Devlet ve üniversite hastanelerinin tamamında bu tedavilerin yapıldığını, sağlık güvencesi olanların bu hizmeti ücretsiz aldıklarını, olmayanların ise yeşil kart uygulaması ile yararlanabildiğini anlatan Ünlü, şunları kaydetti:
"Reçeteler çalıştıkları kurumlara gittiği için tedavi almayanlar var. Kurumuna bu belge giderse işini ve çevresini kaybedeceği veya ayrımcılık yaşayacağı için tedavi olmuyorlar. Özellikle devlet memurları için çok ciddi problem bu. Türkiye'de devlet memuru olup HIV pozitif olduğu bilinen sadece birkaç kişi var. Hâkimler, savcılar, avukatlar, öğretmenler, bir sürü grup var ama bunların arasında sadece 1-2 kişi HIV taşıyıcısı görünüyor. Çünkü diğer
arkadaşlar, bu durum ortaya çıkmasın diye kendileri dışarıdan satın alarak tedavilerini yaptırıyorlar."
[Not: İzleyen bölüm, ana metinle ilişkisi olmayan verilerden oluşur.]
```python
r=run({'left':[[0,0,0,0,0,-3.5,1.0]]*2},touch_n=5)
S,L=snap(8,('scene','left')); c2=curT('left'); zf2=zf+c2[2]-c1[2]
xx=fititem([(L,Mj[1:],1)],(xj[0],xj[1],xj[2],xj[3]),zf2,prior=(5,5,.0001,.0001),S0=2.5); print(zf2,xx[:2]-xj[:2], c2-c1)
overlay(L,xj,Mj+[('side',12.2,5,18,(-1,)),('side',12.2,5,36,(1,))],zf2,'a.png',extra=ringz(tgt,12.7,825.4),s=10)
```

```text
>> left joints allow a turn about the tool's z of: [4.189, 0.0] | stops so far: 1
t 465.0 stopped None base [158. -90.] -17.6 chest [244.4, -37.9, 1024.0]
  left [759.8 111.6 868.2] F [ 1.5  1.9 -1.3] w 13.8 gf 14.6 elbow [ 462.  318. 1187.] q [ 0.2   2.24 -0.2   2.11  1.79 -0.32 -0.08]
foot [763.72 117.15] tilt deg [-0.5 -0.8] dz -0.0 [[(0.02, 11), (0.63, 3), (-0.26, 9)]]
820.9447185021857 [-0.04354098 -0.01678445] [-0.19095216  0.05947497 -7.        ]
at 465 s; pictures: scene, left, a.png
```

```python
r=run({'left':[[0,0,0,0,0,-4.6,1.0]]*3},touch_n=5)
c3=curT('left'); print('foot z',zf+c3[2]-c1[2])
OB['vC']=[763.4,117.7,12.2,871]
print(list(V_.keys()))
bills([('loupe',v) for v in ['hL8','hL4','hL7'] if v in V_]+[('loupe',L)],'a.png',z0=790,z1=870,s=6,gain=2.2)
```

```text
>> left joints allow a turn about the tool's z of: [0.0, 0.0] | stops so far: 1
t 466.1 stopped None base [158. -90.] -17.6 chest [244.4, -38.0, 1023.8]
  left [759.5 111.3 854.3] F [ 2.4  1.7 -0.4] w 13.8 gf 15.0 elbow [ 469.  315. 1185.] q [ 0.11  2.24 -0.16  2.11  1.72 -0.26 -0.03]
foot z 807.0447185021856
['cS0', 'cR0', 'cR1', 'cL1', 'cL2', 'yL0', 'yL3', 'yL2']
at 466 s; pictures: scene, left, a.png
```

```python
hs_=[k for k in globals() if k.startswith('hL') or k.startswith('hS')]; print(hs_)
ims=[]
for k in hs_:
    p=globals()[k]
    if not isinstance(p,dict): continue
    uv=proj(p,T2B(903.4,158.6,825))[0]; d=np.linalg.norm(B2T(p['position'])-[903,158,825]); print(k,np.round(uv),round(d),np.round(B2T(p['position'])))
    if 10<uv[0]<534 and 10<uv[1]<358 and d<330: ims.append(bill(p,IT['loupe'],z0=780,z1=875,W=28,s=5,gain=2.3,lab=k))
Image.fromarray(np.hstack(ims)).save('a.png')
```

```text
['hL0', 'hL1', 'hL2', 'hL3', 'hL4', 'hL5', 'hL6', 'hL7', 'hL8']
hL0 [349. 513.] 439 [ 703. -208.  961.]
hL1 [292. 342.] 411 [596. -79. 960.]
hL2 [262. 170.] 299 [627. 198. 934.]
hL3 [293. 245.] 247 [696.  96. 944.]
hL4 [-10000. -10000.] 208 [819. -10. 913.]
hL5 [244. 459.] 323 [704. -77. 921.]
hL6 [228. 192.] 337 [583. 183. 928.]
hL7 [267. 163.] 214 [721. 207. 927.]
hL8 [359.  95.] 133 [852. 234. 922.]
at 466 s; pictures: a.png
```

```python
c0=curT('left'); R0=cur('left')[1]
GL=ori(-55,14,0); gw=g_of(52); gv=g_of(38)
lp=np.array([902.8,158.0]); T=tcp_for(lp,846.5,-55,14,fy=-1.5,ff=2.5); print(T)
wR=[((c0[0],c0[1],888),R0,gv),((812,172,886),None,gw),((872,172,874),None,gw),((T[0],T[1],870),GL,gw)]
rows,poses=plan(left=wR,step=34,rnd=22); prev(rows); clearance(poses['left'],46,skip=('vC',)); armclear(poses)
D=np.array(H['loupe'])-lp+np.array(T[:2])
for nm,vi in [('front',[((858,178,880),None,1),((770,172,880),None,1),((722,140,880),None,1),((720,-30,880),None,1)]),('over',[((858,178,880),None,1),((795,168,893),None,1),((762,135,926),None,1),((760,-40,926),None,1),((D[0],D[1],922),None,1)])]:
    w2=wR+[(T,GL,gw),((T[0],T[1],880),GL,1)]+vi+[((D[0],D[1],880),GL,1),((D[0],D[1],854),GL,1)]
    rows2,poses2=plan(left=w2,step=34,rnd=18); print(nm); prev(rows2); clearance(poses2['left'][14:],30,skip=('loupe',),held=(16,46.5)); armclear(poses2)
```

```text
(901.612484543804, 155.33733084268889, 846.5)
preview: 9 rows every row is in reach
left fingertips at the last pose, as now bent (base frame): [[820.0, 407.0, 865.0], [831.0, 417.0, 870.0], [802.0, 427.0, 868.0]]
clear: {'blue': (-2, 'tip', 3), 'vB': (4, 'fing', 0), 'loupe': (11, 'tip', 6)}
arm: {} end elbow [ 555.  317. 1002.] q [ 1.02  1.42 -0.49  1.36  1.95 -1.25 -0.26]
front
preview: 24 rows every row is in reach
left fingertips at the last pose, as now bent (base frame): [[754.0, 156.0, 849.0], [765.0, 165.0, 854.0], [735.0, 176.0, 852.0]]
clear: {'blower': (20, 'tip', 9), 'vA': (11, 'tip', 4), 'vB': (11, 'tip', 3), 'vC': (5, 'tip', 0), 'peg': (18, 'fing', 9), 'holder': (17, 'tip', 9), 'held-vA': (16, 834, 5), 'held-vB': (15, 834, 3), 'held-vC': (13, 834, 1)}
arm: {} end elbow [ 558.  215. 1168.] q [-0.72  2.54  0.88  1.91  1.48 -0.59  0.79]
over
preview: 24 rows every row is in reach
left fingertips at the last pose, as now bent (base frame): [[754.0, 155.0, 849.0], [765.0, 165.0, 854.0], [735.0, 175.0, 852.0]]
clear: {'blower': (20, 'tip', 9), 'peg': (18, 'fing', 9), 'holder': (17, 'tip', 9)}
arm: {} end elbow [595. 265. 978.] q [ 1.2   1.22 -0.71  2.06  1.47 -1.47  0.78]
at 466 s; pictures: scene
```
Nejat Ünlü, Türkiye'de veremle savaş için bir yasa çıkarıldığını ve kurulan verem savaş dernekleri aracılığıyla ilaçlar verildiğini anımsatarak, AIDS konusunda da böyle bir uygulamaya geçilmesi gerektiğini, böylece ilaçların alınması için kimsenin çalıştığı kuruma gitmeyeceğini, ilaç almak ve tedavi olmak için dolaşmak durumunda kalmayacağını belirtti.
Türkiye'de devletin ve ilgili bakanlığın hala bunu önemli bir sorun olarak görmediğini savunan Ünlü, "Devlet bunu önemli bir sorun olarak görmeli, önüne koymalı ve önceliklerin üzerine çıkarmalıdır. Çünkü sayılar gerçekten çok hızlı artıyor. Bu bir yangına dönüşürse nasıl söndürülecek biz de bilmiyoruz" şeklinde konuştu.
Pozitif Yaşam Derneği
Nejat Ünlü, derneğin HIV/AIDS ile yaşayan kişiler arasında bir iletişim ağı kurarak tedaviye erişimlerini kolaylaştırmak, yaşam kalitelerini artırıcı bilgilendirme çalışmaları yapmak, kendilerinin ve yakınlarının fiziksel, ruhsal ve sosyal açıdan güçlenmelerini sağlamak, yaşadıkları hak mahrumiyetlerinde savunuculuk görevlerini yerine getirmek amacıyla kurulduğunu bildirdi.
Derneğin ayrıca HIV/AIDS konusunda tüm toplumu bilinçlendirerek gereken önleme ve savaşım çalışmalarını yapmak amacını da taşıdığını aktaran Ünlü, sadece HIV pozitif kişilerden değil, onların akraba ve yakınlarından, doktorlardan, öğretim üyelerinden, toplumun her kesimini temsil eden kişilerin dernekte yer aldığını kaydetti.